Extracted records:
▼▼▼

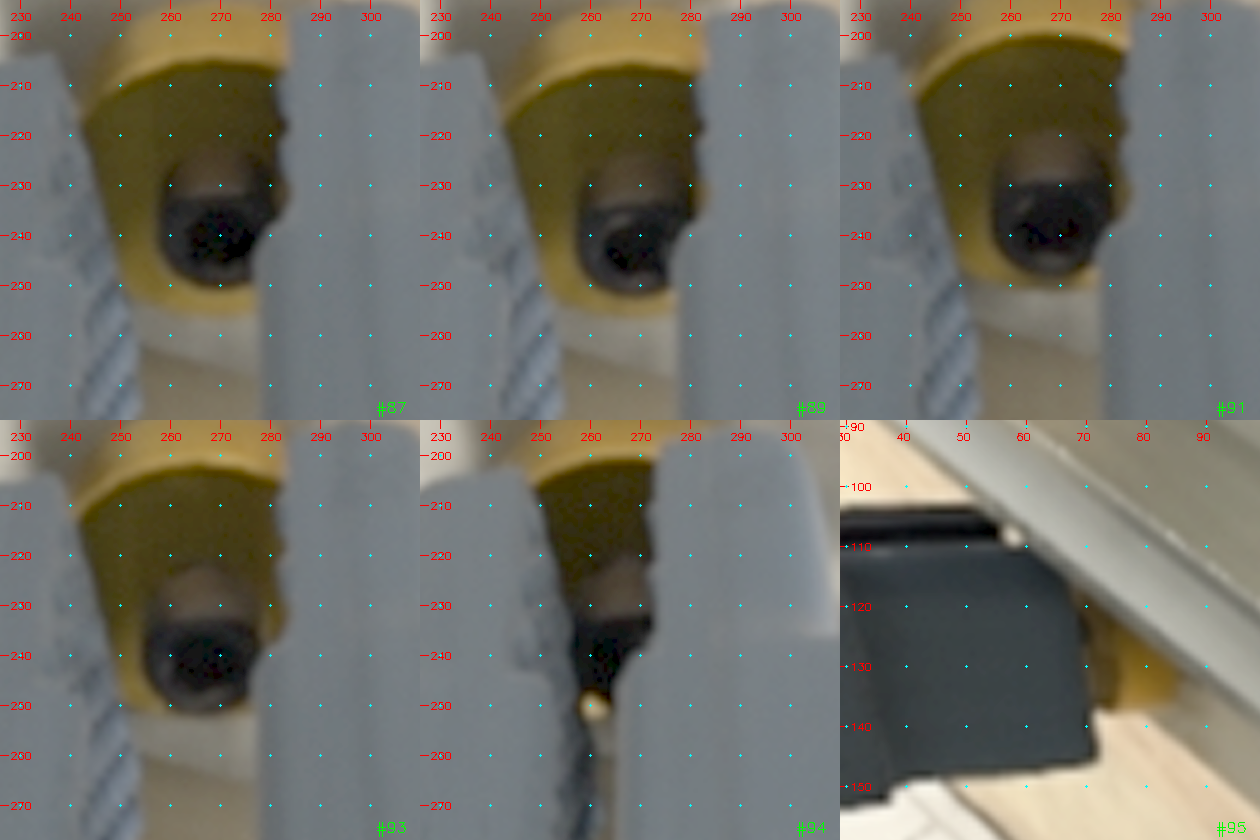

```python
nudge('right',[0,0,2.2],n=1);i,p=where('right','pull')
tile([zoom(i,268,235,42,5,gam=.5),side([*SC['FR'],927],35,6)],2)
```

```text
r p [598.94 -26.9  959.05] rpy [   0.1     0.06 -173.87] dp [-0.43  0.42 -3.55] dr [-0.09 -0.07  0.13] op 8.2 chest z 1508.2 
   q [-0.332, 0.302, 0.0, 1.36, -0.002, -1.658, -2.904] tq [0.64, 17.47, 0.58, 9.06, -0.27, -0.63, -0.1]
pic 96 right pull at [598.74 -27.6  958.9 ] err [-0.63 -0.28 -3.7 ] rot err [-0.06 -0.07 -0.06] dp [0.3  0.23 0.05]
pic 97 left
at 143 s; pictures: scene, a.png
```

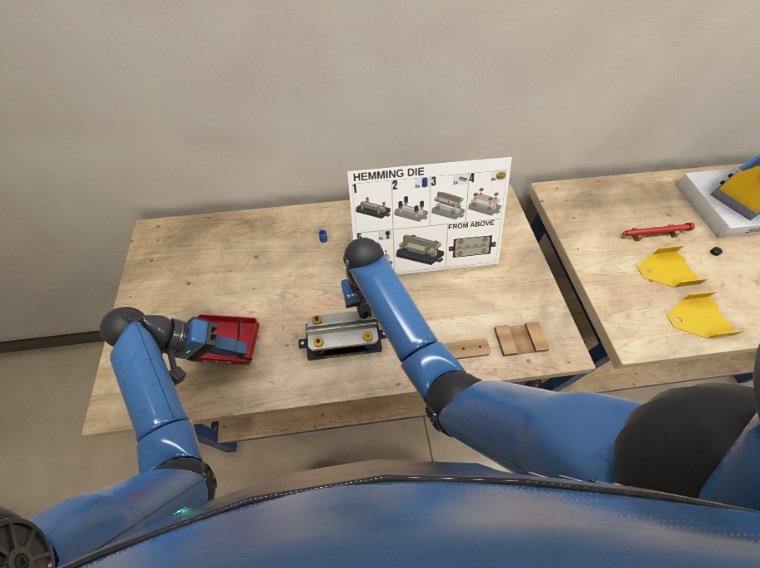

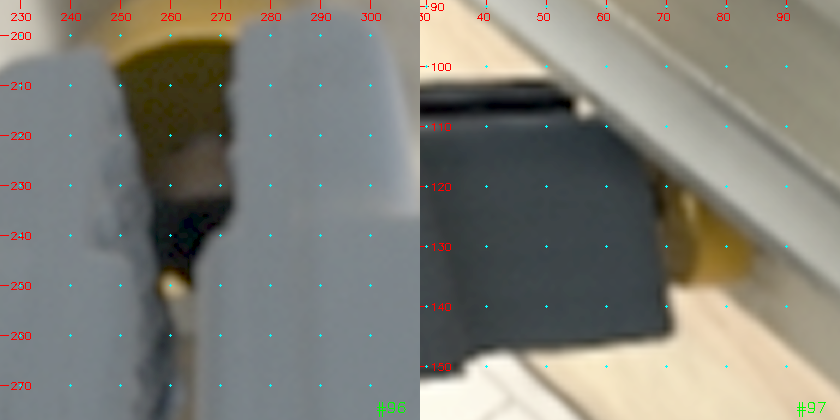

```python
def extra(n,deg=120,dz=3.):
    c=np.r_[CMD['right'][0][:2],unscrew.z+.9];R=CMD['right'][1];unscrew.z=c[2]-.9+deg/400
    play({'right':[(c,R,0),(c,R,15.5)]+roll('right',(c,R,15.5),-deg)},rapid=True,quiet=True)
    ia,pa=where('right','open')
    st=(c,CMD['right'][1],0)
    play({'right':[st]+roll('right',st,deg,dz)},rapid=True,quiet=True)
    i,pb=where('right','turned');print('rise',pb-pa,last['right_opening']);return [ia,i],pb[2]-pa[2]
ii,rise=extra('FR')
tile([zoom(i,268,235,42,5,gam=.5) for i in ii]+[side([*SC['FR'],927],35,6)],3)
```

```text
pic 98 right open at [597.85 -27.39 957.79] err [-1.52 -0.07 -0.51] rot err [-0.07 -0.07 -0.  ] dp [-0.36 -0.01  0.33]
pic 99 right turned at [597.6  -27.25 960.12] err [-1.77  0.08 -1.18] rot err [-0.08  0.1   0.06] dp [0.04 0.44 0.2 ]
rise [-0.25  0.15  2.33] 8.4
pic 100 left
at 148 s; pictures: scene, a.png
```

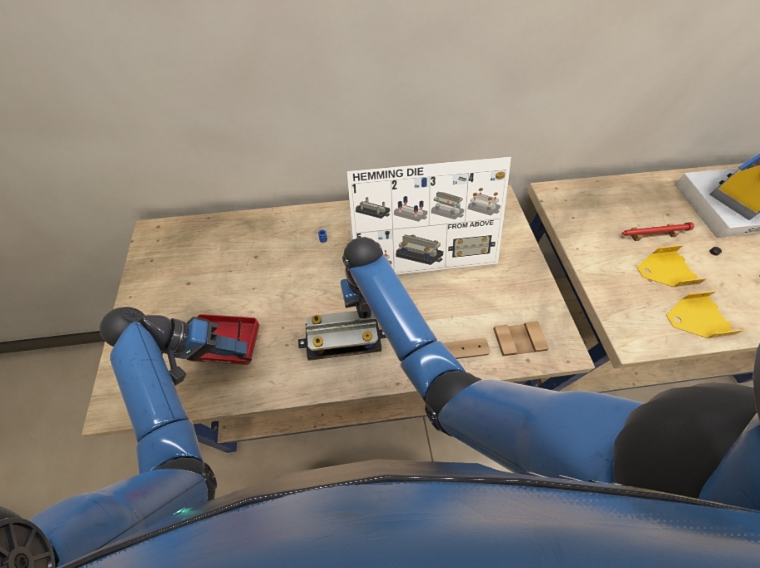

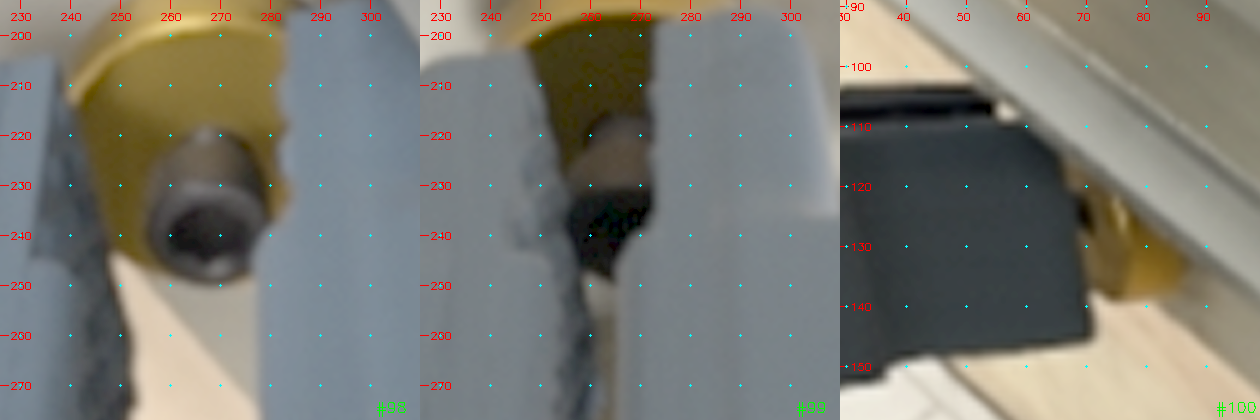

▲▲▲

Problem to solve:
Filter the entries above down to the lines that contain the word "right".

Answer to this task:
nudge('right',[0,0,2.2],n=1);i,p=where('right','pull')
pic 96 right pull at [598.74 -27.6  958.9 ] err [-0.63 -0.28 -3.7 ] rot err [-0.06 -0.07 -0.06] dp [0.3  0.23 0.05]
    c=np.r_[CMD['right'][0][:2],unscrew.z+.9];R=CMD['right'][1];unscrew.z=c[2]-.9+deg/400
    play({'right':[(c,R,0),(c,R,15.5)]+roll('right',(c,R,15.5),-deg)},rapid=True,quiet=True)
    ia,pa=where('right','open')
    st=(c,CMD['right'][1],0)
    play({'right':[st]+roll('right',st,deg,dz)},rapid=True,quiet=True)
    i,pb=where('right','turned');print('rise',pb-pa,last['right_opening']);return [ia,i],pb[2]-pa[2]
pic 98 right open at [597.85 -27.39 957.79] err [-1.52 -0.07 -0.51] rot err [-0.07 -0.07 -0.  ] dp [-0.36 -0.01  0.33]
pic 99 right turned at [597.6  -27.25 960.12] err [-1.77  0.08 -1.18] rot err [-0.08  0.1   0.06] dp [0.04 0.44 0.2 ]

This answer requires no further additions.